The gates opened and the guards ordered them to march. Icy wind tore through the streets, pressing the group together. They were all shuddering with cold when they reached the game master’s elaborate villa. The sculpture gardens surrounding the domus were strung with hanging lanterns, flickering in the gathering dark. Inside, the feasting hall was just as bright, hung with swaths of white silk and garlands of greenery and papyrus flowers painted in a rainbow of colors. Tables sagged beneath the weight of whole roasted pigs, towers of fruit, and fried breads.

Adel’s stomach rumbled at the sights and scents, even if she’d race away in a moment, given the chance. The guards unchained them at the edge of the room, escorting them in sets of two to raised platforms scattered across the hall.

“Spread out my gladiatrices, one per platform,” Jovan ordered. “I want them all over the room, not confined to two spots.”

The guard unshackled Felix and then Adel. “You two with me,” he muttered.

Though glad she’d not be paired with Wulfula, Adel felt her heart sink slightly.
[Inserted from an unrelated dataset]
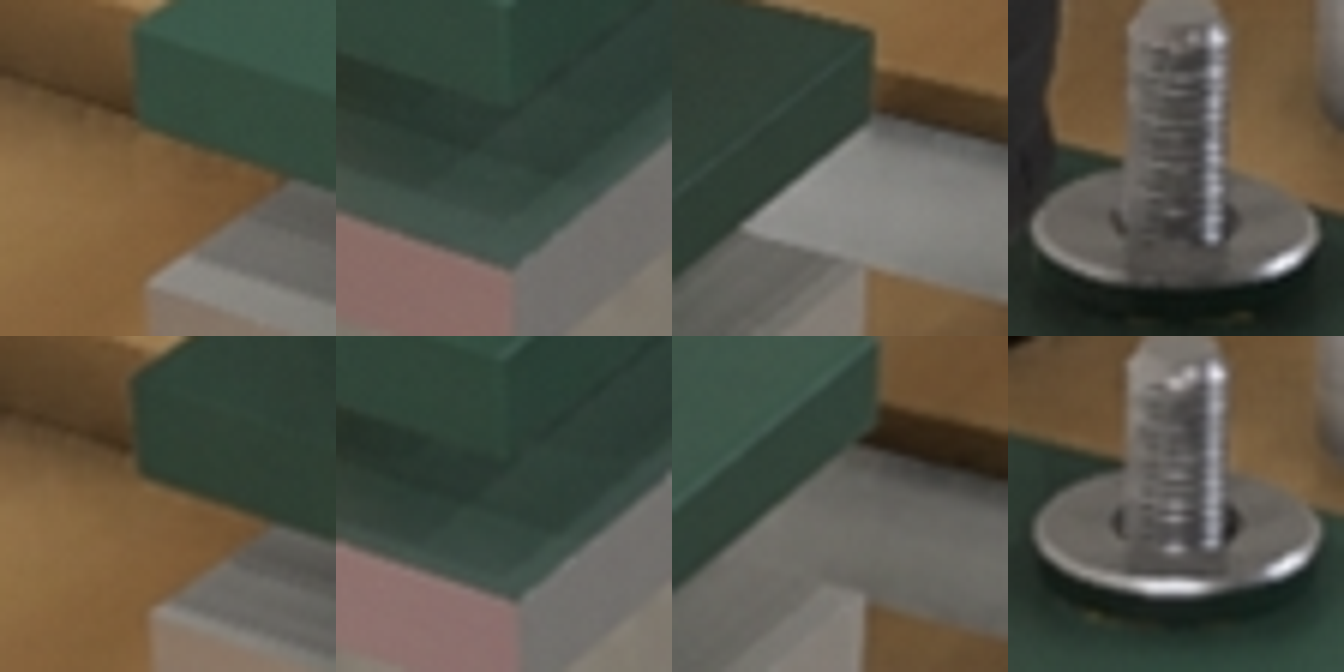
They’d hoped to be separated to talk with the others. Go over the plan for tomorrow one last time. Chained together, away from the others, they could do nothing. But perhaps that was Jovan’s idea. Did he suspect them of plotting against him? Or did he have another motive?
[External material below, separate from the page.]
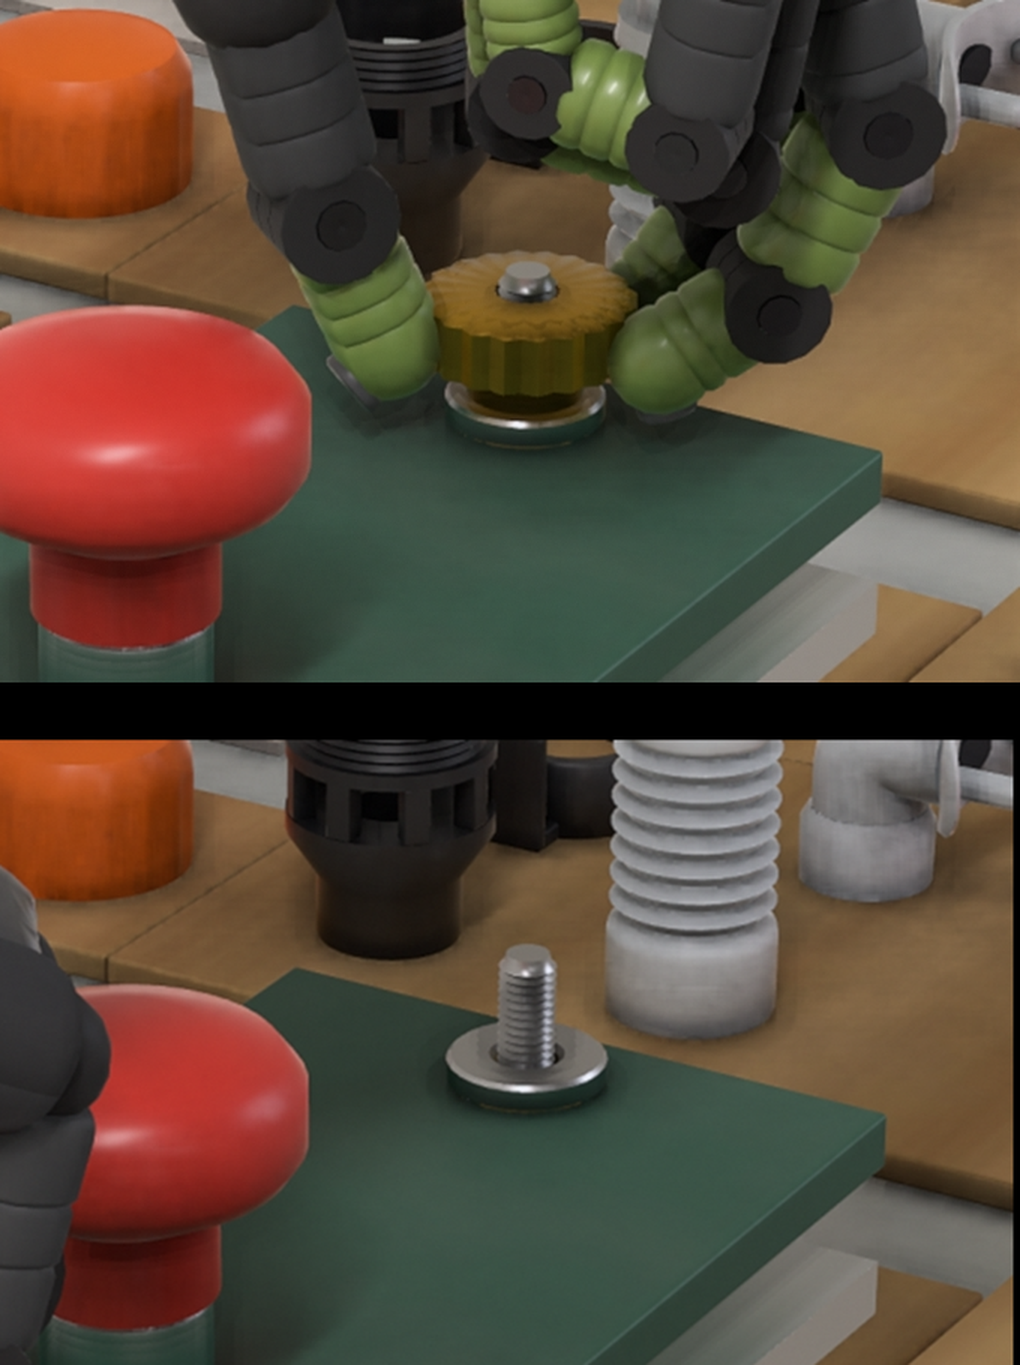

The guard led them to an empty platform situated at the very heart of the room. Two ankle shackles lay waiting for them. Adel stepped onto the knee-high platform, feeling once more as if she was at the slave market. If she’d been cold before, the air in the feasting hall was stifling from the combined heat of the wall torches, lamps, and bodies. Dotting the vast room, head and shoulders above the crowd, other pairs of gladiators stood on similar platforms, dressed in the red, yellow, and blue of the other ludi. Some flexed and preened; others stood still and aloof.

Felix bumped her as he stepped up beside her. “Sorry.”

“Do not apologize,” she hissed. “Do not ever apologize. Lift your chin.”

She followed her own advice, raising her eyes above the gawking women and assessing men milling about. One of the costumers came by as soon as they were in place, readjusting Adel’s gown beneath the thin gold belt. He bunched the fabric panels in the front and back, leaving her legs and sides bare. She hated the redness she could feel burning across her chest and neck.

Feel nothing.Reveal nothing.

“Now this is the one I’ve been dying to see up close.” A man approached, swathed in a white silk tunic and red embroidered robe. Jewels winked from thin fingers and a woman in blue adorned his arm.

“The Amazon.” He breathed her name in a tone that set her skin crawling and disentangled himself from the woman’s grip so he could circle slowly, greedy eyes roving.

Across the room, a doorway beckoned Adel to leap from the platform. She imagined herself racing toward it, shoving the skinny man in canary yellow into the silver pool of wine he seemed so fond of, and leaping over the table towering with pastries. In two more steps she’d be outside, running, running until she was home. The longing hit her with the force of a cestus’s fist, and this time she didn’t push it away. If all went to plan tomorrow, this would be the last time she’d endure such—

A hand gripped the swell of her calf and slid upward, skimming the back of her knee.